Онъ не замѣтилъ, что это фраза Гамлета, онъ силился начать говорить, но робость, стыдъ, забившееся вдругъ сердце, сковали его уста, и онъ молча только смотрѣлъ на нее и любовался ею. Любовался ея тонкими, свѣтлыми, мягкими волосами, гладко причесанными спереди и отчетливо окаймлявшими большой, гладкій и ровный лобъ, незамѣтно сливавшійся съ прямымъ, немного расширеннымъ на концѣ носомъ; любовался большими, темно-голубыми глазами, которые, казалось, дѣлаются все болѣе и болѣе и, изъ-подъ длинныхъ, неподвижныхъ, темныхъ рѣсницъ, все серьезнѣе и внимательнѣе смотрятъ на него, блестя мягкимъ, покойнымъ, нѣжнымъ, манящимъ, темно-голубымъ свѣтомъ, какъ свѣтъ луны, когда она въ зенитѣ, когда на небѣ нѣтъ ни одной тучки и когда луна, какъ будто, вся погруженная въ глубокую думу, плыветъ по небу спокойно, ровно, какъ-бы не замѣчая сама своего движенія; любовался свѣжими, розовыми губами, крупными ямками щекъ, дышащихъ свѣжестью, молодостью и румянцемъ здоровья; любовался всѣмъ корпусомъ съ почти уже сформировавшеюся грудью взрослой дѣвушки.

— Какого горя, мать? спросила я, а у самой грудь чего-то сжало и сердце забилось скоро.

— А такого горя, дитятко, что теперь тебя замужъ за простаго человѣка и насильно не выдашь, а благородные женихи не про насъ. Развѣ бракъ какой, пьянчушка или голь непроглядная, польстится на дочь торговки, что съ солдатомъ прижита!

— Къ чему ты это говоришь? сердито спросила я, а самой плакать хочется.

— А къ тому, дочка, что и тебѣ, и мнѣ очень бы хорошо было, коли бы Гордюша да женился на тебѣ. Бросилъ бы ѣхать въ Питеръ: не маленькій, чуть не двадцать лѣтъ, пора и перестать учиться. Началъ бы служить тутъ, на тебѣ бы женился, я бы при васъ жила и торговлю не бросила бы.
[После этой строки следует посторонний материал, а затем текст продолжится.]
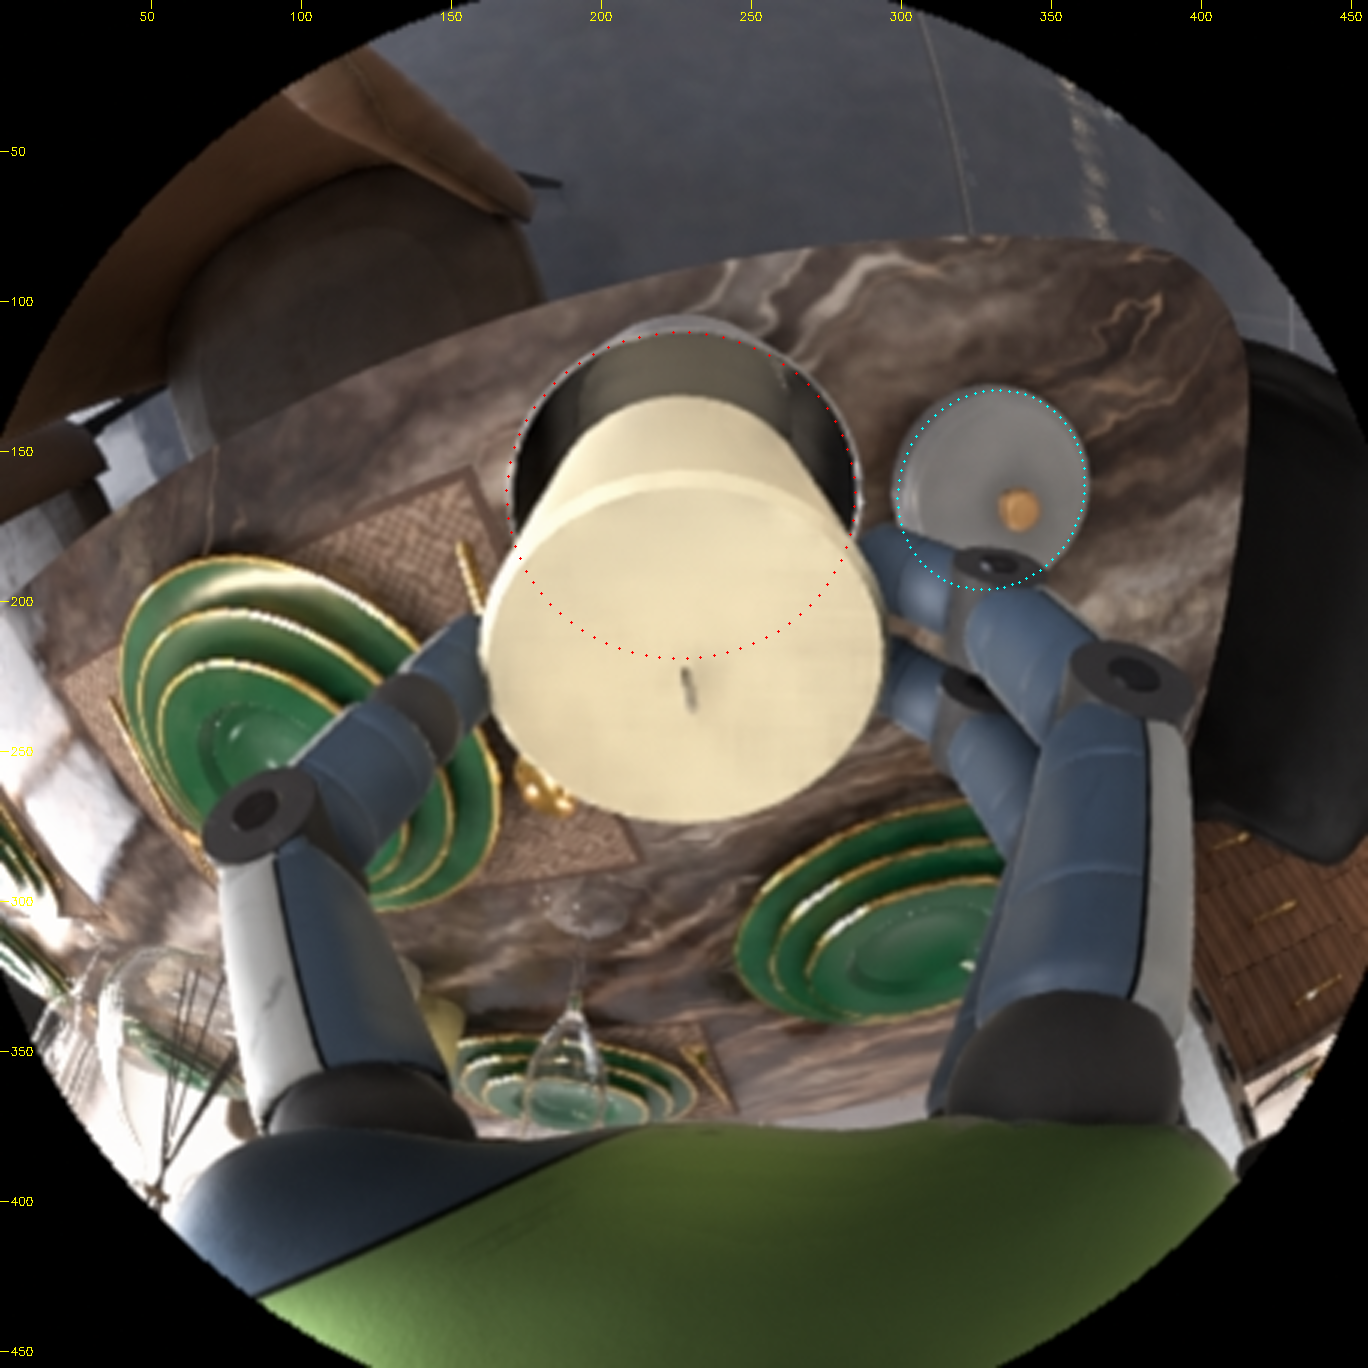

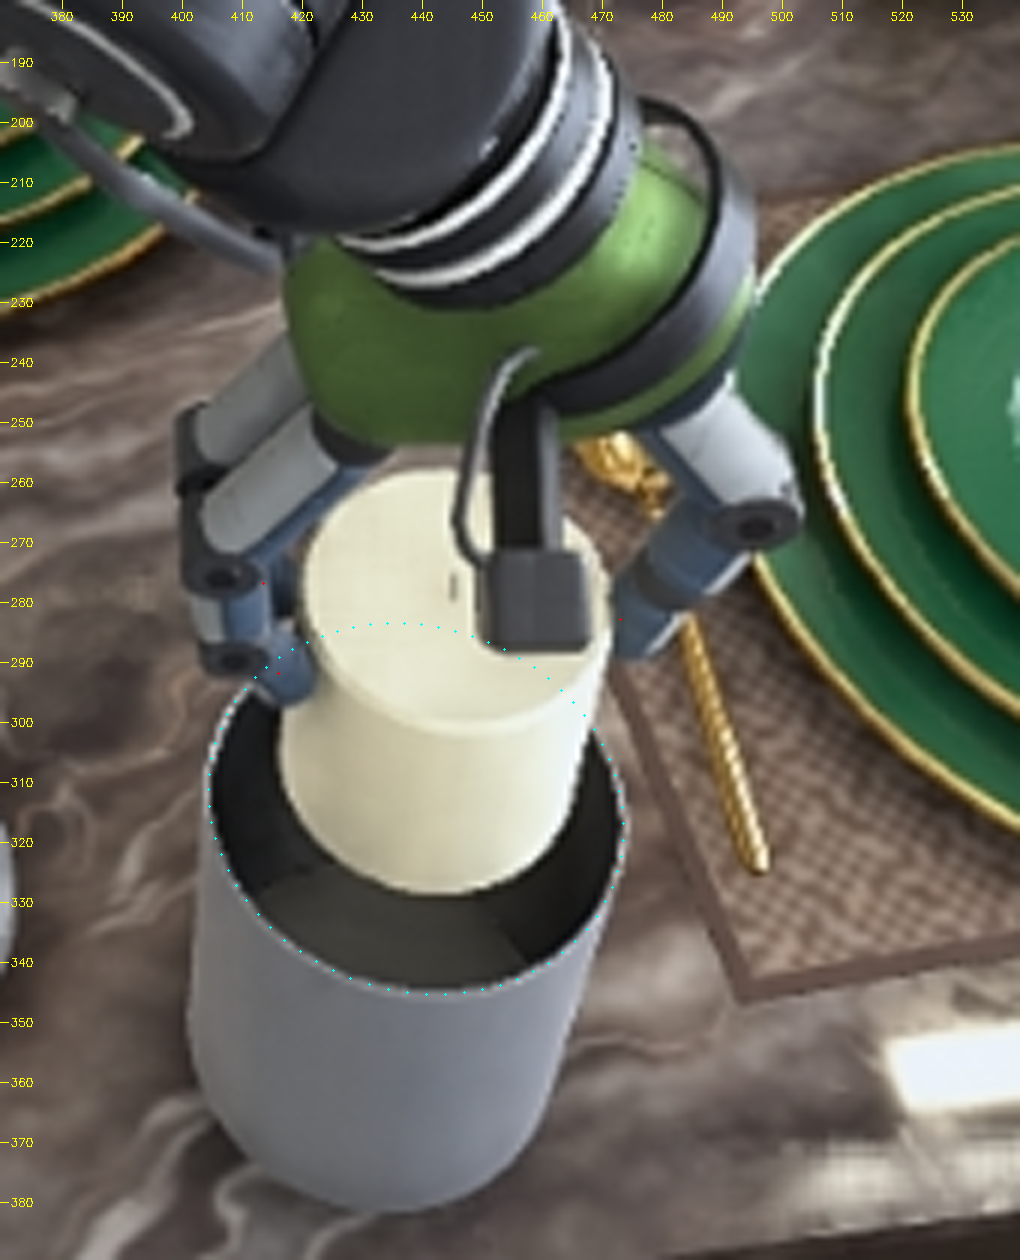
А то вѣдь, коли Богъ и пошлетъ тебѣ счастья, благословитъ на бракъ и съ путнымъ благороднымъ чиновникомъ, — мнѣ все не жить съ вами. Нешто позволитъ благородный торговать мнѣ на базарѣ, вмѣстѣ-то жимши съ вами? А мнѣ безъ торговли — смерть.

— Я не пойду замужъ, мать, сказала я.

— Придетъ время захотѣть, такъ пойдешь…. Вѣрно слово, дитятко, говорю, забудетъ Гордюша въ Петербургѣ тебя. Много, годъ попомнитъ, а тамъ и лови журавля въ небѣ…. Вѣдь онъ тебя любитъ?

— Да, мать, сказала я, а сама все слышу, что она говоритъ, а понять не понимаю, только страшно чего-то.

— Ну, и пущай бы женился. Ты, слава Богу, не малый ребенокъ: я, въ твои лѣта, чуть не матерью была. Ты бы сама, сказала Гордюшѣ: женись, молъ, Гордюша на мнѣ.

— Онъ ни на комъ не женится, мать! горячо сказала я. — Онъ далъ себѣ слово никогда не служить и не лгать, а женитьба — ложь. Развѣ можно дать клятву предъ Богомъ, при народѣ, записавъ свою клятву въ книгу, что весь свой вѣкъ мужъ будетъ любить жену, а жена мужа!

— А то какъ же! Удивленно спросила мать и сильно при этомъ вздохнула.

— Какъ? разгорячась начала я, забывъ, что недавно хотѣла плакать. Нужно всегда быть свободнымъ человѣкомъ и не связывать себя клятвами! Нужно любить человѣка, пока онъ заслуживаетъ любви, и бросить, уйти отъ него, если онъ сдѣлается сволочью. А развѣ можетъ сдѣлать это мужъ съ женою, а жена съ мужемъ при бракѣ? Ихъ полиція заставитъ жить вмѣстѣ.